When their son, Prince Michael Jr., told the interviewer, "I haven't got a mother," Jackson assented: "That's right." Jackson said the children would not benefit from contact with Rowe because "she can't handle it."

Now, however, the 50-year-old Rowe, who lives on a horse farm in Palmdale, needs to decide if she feels the same way. Rowe is considering whether to challenge Katherine Jackson, the late pop icon's mother, for custody. Katherine Jackson has her son's three children (the youngest, Prince Michael II, was borne by an unidentified surrogate) and is seeking permanent custody.

Legal experts have said Rowe has a strong claim to the elder children as their biological mother, and if she attempted to win custody Jackson's family would have to persuade a judge that it would not be in the children's best interest to live with her.

But Rowe has yet to signal her intentions. Eric George, her lawyer, said he will be at a Monday custody hearing to represent her, but did not know whether she would ask for custody or continued visitation.

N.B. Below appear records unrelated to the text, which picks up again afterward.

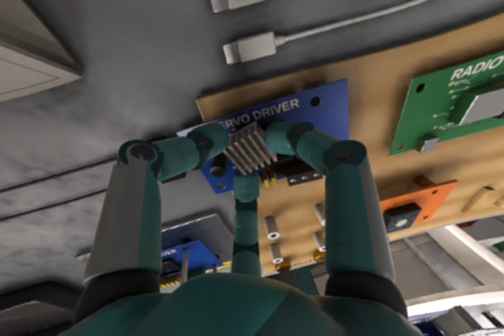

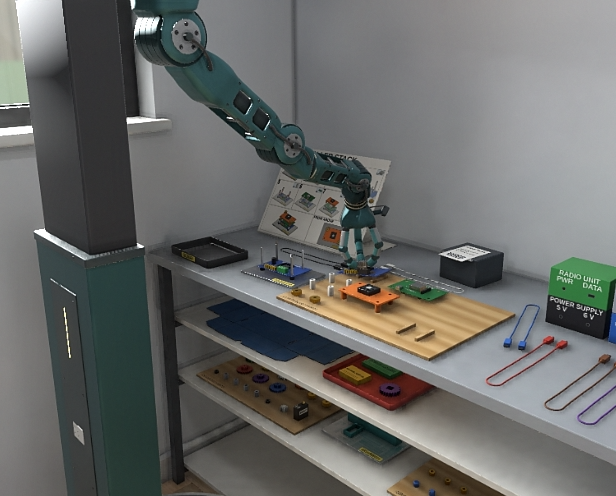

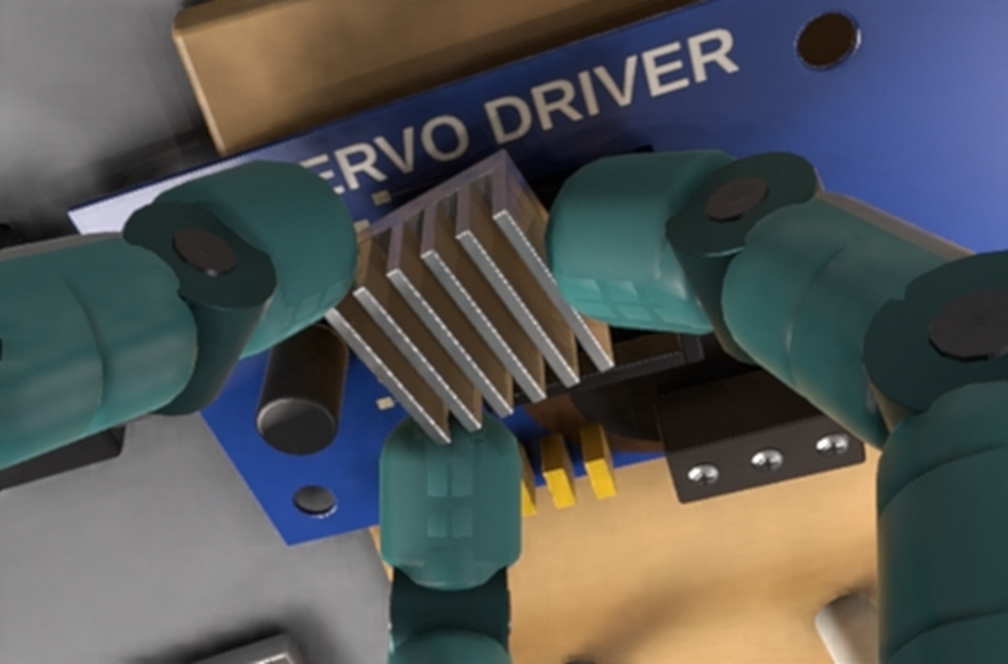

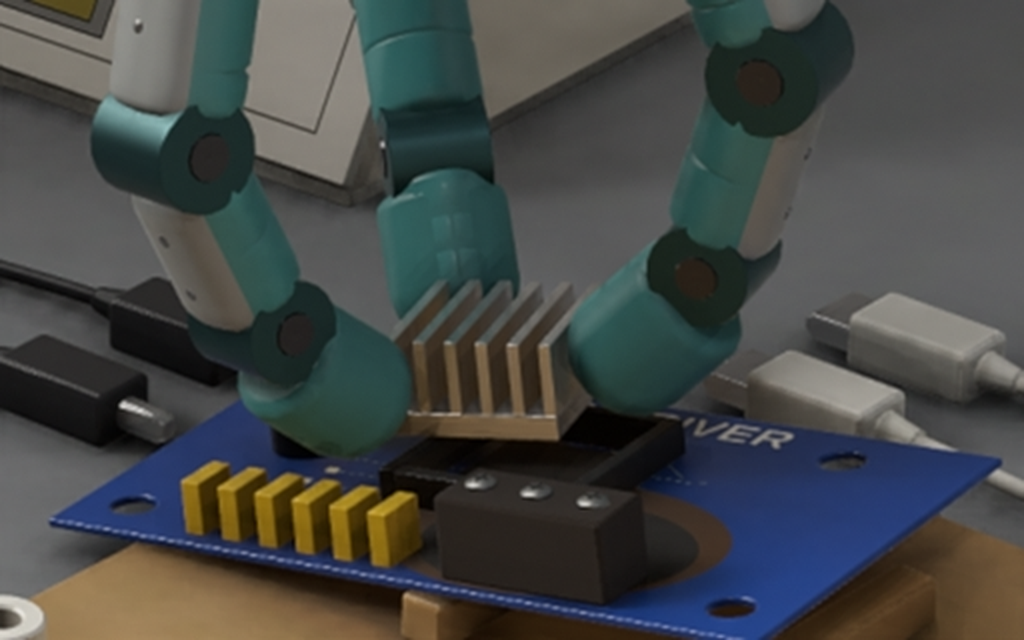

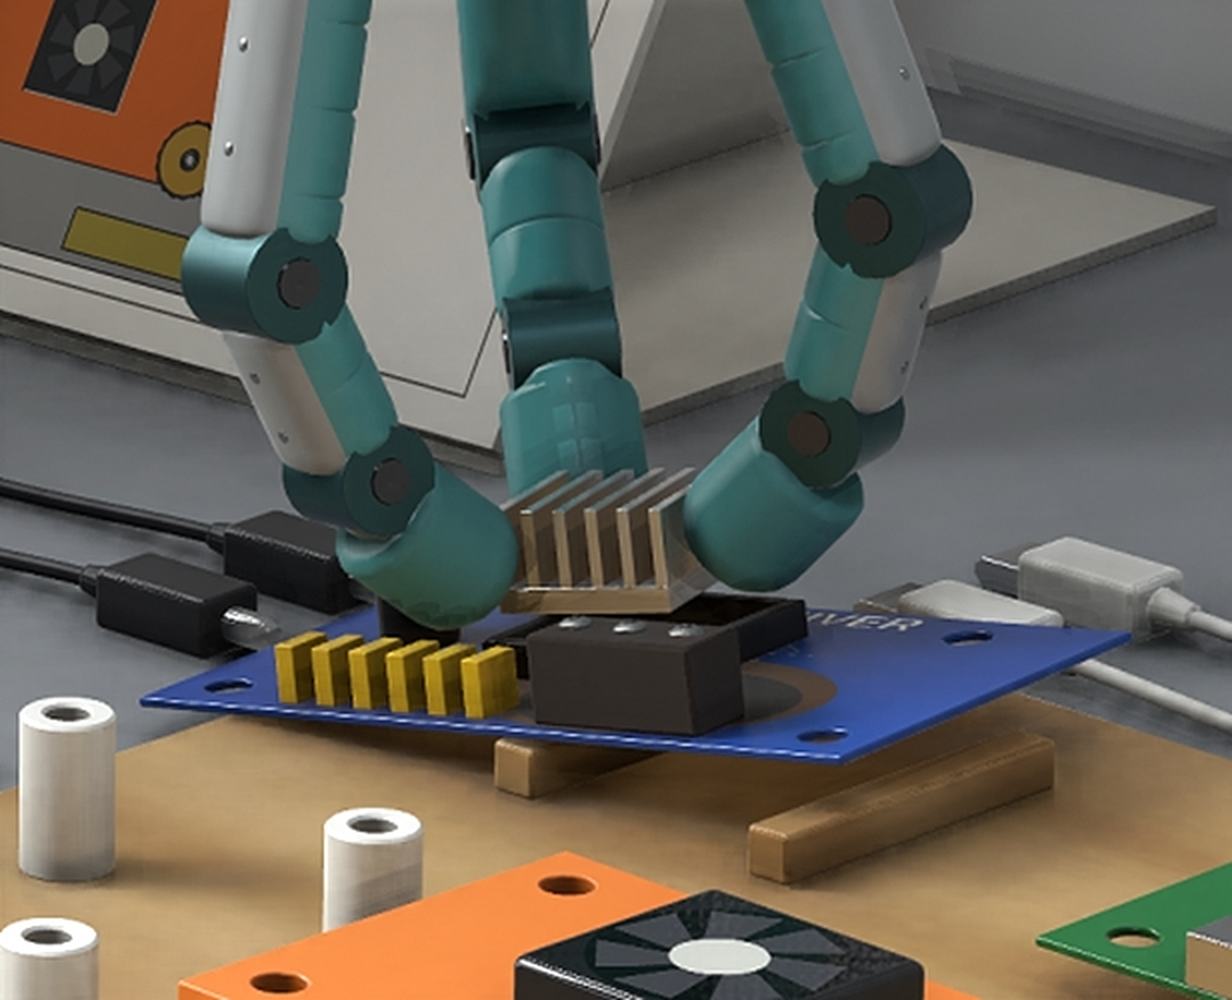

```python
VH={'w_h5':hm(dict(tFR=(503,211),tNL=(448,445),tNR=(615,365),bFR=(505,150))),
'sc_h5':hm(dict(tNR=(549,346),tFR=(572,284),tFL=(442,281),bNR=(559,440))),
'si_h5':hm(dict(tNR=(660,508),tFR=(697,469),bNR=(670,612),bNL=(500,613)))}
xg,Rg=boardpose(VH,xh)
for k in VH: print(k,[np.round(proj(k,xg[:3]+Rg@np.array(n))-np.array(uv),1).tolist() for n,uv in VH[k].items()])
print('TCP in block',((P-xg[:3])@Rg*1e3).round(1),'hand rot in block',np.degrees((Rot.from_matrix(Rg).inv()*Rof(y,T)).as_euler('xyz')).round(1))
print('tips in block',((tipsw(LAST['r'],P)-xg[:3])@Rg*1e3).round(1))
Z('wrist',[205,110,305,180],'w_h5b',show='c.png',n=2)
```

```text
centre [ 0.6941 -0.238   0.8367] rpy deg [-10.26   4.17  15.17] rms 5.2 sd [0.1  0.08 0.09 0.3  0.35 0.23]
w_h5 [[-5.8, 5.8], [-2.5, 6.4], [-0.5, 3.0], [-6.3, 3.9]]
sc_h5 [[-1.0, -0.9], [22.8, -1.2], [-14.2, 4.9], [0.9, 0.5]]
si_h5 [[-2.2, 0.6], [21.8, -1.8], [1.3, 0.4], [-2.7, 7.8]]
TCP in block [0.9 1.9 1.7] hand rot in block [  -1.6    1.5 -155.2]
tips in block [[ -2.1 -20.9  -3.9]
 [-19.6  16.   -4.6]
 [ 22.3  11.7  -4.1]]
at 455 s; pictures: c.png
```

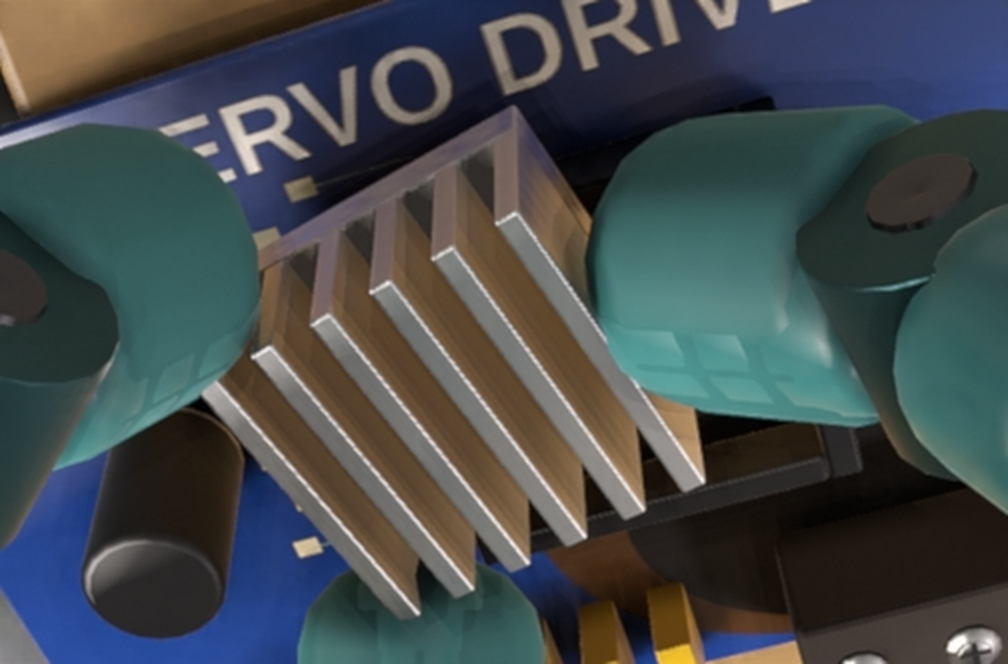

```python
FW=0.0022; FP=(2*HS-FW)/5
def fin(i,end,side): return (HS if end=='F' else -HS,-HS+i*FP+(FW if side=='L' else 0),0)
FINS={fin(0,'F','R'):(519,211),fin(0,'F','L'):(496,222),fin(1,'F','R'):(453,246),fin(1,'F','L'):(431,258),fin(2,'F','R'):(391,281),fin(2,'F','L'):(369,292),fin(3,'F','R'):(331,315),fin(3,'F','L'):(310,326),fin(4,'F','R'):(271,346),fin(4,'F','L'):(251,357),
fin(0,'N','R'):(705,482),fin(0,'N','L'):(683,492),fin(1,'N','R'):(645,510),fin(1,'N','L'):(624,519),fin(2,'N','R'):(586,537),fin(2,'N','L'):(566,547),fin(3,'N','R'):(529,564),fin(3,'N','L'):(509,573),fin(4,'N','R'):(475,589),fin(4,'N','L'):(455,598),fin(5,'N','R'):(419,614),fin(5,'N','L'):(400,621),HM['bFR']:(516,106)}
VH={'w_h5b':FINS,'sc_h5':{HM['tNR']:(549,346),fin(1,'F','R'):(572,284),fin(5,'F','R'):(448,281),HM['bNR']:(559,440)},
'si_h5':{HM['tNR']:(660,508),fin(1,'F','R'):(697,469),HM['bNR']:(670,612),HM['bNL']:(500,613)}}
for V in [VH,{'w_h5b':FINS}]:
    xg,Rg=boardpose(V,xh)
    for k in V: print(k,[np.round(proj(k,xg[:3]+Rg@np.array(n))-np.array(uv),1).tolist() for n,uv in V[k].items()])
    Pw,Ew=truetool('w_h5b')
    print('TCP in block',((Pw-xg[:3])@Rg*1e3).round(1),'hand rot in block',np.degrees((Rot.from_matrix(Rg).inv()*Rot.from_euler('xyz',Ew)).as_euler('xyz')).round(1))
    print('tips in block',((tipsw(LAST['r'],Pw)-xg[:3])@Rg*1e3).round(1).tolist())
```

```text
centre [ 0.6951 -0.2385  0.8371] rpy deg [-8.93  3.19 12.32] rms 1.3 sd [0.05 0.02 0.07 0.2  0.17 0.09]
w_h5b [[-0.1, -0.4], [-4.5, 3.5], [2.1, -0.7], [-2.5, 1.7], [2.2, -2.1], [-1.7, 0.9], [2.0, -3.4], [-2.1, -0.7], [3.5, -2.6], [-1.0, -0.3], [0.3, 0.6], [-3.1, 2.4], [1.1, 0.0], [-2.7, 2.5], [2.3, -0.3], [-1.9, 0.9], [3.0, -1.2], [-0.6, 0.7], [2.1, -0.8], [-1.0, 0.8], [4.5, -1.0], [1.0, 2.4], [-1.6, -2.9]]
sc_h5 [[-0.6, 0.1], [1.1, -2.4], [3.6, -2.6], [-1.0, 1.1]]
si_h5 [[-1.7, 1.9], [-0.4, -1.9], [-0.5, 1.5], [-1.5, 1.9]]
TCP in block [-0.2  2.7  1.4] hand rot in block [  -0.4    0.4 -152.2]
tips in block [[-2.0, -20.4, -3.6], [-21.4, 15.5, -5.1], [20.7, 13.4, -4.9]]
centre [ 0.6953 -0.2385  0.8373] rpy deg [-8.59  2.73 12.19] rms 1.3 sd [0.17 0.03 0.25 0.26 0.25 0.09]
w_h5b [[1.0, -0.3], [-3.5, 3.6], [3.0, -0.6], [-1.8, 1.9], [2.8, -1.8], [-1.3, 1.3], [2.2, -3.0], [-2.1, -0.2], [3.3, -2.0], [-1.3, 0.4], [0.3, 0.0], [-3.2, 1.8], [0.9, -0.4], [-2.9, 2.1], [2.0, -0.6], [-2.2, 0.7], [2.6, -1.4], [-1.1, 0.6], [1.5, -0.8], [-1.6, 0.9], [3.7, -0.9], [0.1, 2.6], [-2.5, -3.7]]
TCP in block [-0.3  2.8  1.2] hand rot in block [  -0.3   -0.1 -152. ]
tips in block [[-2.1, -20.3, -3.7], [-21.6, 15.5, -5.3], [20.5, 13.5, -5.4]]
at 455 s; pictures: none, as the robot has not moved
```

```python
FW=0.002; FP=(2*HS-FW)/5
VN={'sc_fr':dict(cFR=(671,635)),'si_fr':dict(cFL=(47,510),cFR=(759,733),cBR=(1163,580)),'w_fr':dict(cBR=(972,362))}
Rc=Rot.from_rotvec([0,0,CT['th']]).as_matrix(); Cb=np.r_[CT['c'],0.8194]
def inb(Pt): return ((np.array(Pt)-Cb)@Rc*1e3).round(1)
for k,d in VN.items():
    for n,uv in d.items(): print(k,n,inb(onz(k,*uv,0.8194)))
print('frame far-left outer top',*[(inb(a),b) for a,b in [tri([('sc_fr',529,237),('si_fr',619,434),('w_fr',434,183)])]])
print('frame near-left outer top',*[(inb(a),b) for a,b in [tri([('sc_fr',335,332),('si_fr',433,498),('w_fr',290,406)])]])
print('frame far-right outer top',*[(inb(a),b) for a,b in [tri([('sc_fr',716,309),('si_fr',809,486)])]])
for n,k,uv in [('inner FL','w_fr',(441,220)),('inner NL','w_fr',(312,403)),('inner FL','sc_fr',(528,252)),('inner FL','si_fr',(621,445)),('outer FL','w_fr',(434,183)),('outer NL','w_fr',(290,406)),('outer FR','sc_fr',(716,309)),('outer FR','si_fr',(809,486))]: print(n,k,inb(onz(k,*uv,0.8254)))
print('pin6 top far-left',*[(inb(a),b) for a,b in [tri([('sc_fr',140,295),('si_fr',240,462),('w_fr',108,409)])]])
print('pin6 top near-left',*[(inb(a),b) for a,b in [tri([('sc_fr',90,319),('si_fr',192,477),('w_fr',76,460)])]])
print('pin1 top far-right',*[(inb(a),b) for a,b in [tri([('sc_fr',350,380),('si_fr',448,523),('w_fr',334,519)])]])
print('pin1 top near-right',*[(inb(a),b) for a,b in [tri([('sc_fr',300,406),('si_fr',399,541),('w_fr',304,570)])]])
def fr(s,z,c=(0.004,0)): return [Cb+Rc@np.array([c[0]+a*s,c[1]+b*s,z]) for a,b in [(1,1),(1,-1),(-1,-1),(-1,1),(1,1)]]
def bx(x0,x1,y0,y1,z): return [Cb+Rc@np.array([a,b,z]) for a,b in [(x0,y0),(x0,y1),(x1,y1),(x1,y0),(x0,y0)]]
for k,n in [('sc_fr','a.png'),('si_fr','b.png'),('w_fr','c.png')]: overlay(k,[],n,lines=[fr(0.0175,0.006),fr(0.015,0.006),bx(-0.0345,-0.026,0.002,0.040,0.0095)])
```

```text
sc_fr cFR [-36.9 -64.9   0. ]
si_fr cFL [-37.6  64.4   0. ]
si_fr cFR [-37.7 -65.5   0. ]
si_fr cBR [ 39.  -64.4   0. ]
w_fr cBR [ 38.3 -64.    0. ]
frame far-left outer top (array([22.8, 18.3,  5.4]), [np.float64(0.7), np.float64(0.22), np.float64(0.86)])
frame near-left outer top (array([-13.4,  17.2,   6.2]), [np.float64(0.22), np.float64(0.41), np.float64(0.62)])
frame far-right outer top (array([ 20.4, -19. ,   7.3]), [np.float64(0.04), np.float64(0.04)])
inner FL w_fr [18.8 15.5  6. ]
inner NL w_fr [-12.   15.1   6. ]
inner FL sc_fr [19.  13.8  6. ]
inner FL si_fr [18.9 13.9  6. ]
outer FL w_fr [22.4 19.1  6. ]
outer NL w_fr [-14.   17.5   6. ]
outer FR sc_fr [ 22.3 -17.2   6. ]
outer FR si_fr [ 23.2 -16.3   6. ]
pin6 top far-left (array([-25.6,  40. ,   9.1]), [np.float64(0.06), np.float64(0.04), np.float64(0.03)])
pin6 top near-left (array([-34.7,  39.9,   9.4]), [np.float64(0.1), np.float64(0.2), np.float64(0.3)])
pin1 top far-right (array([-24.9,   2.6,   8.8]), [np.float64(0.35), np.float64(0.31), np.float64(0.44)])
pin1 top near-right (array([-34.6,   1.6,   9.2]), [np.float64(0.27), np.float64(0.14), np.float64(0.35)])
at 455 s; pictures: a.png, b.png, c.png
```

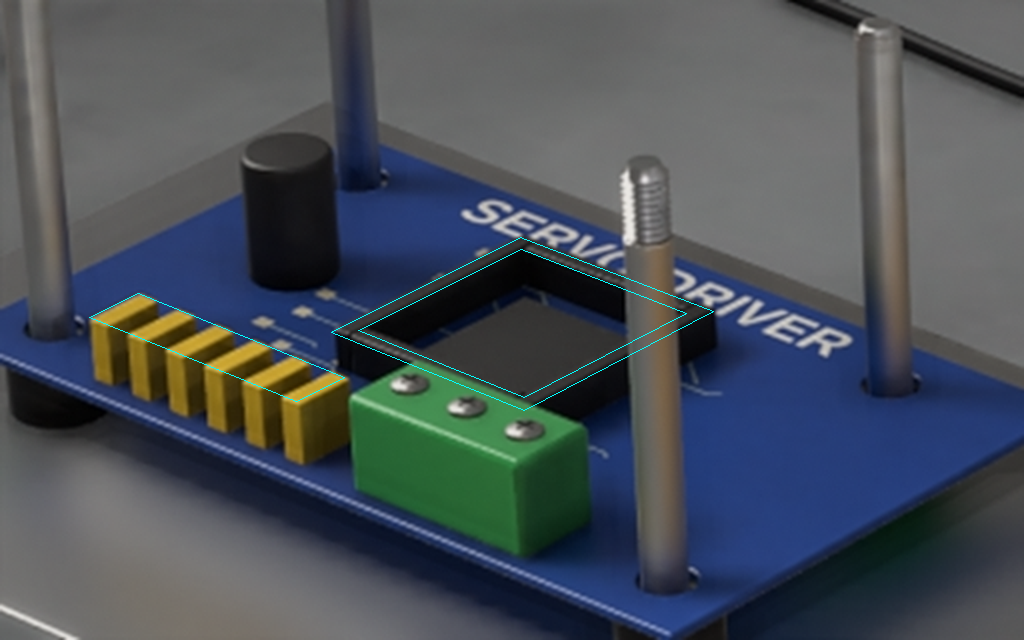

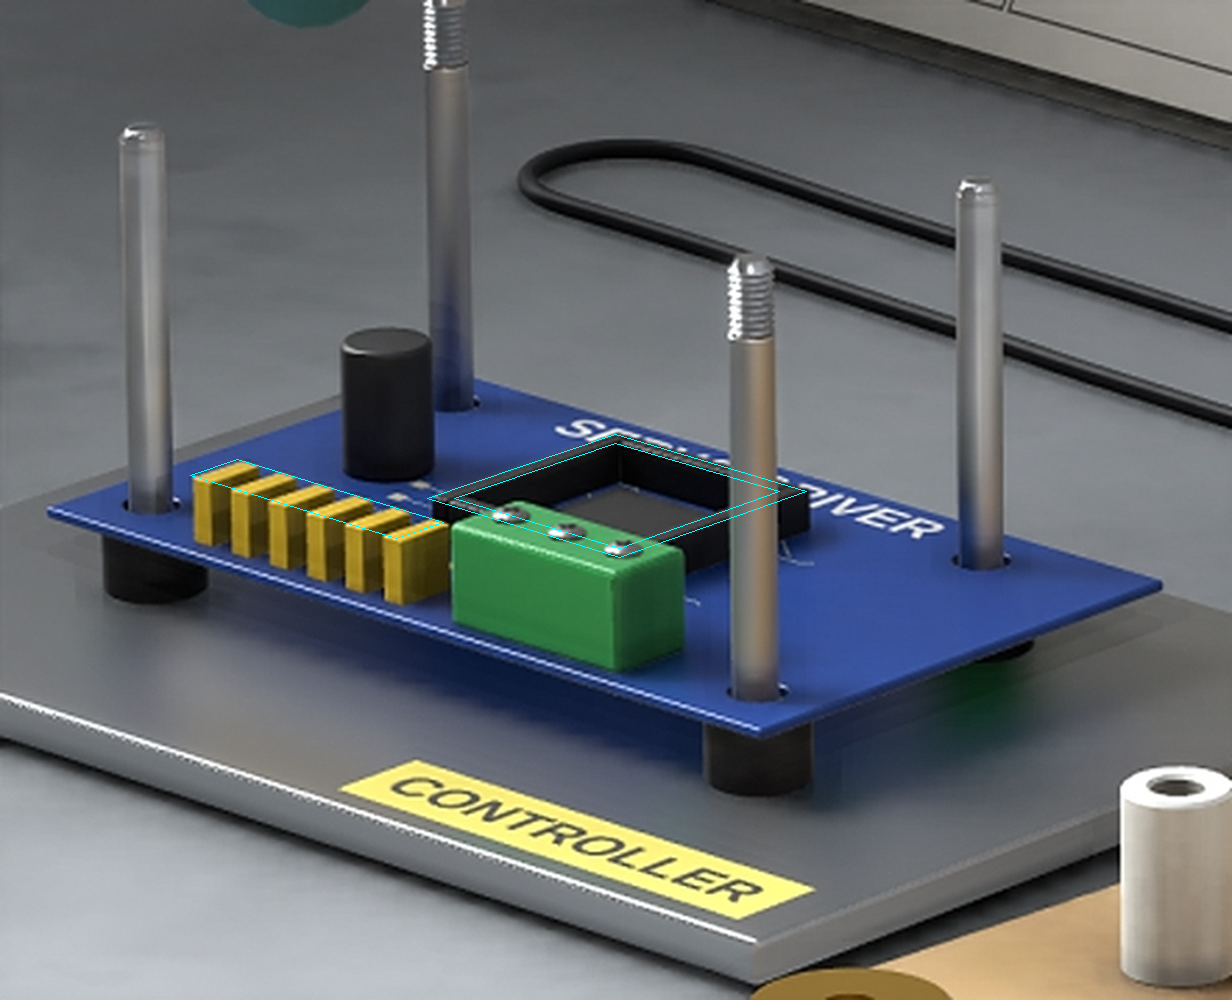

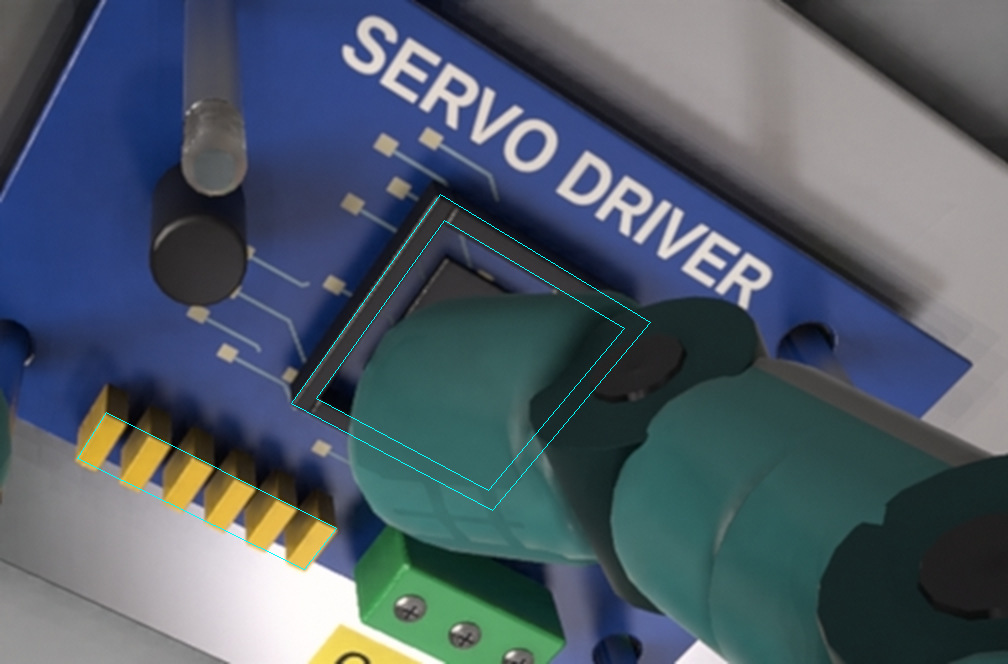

When reports surfaced several years ago that the grandmother might adopt the children, Rowe declared she would "never consent to such a thing" and was "certain" Jackson's parents "would not properly care for the children."

Court records and interviews paint Rowe as vulnerable, an animal-lover who doted lavishly on her horses, dogs and birds as though they were her children and vacillated in her desires to see the girl and boy she bore with Jackson. She also appeared to love Jackson, even though her marriage was established for the sole purpose of bearing him children.

Jackson rewarded the blond, blue-eyed Rowe with large sums of money for forsaking the children, and money appeared to be a concern when she later tried to obtain custody.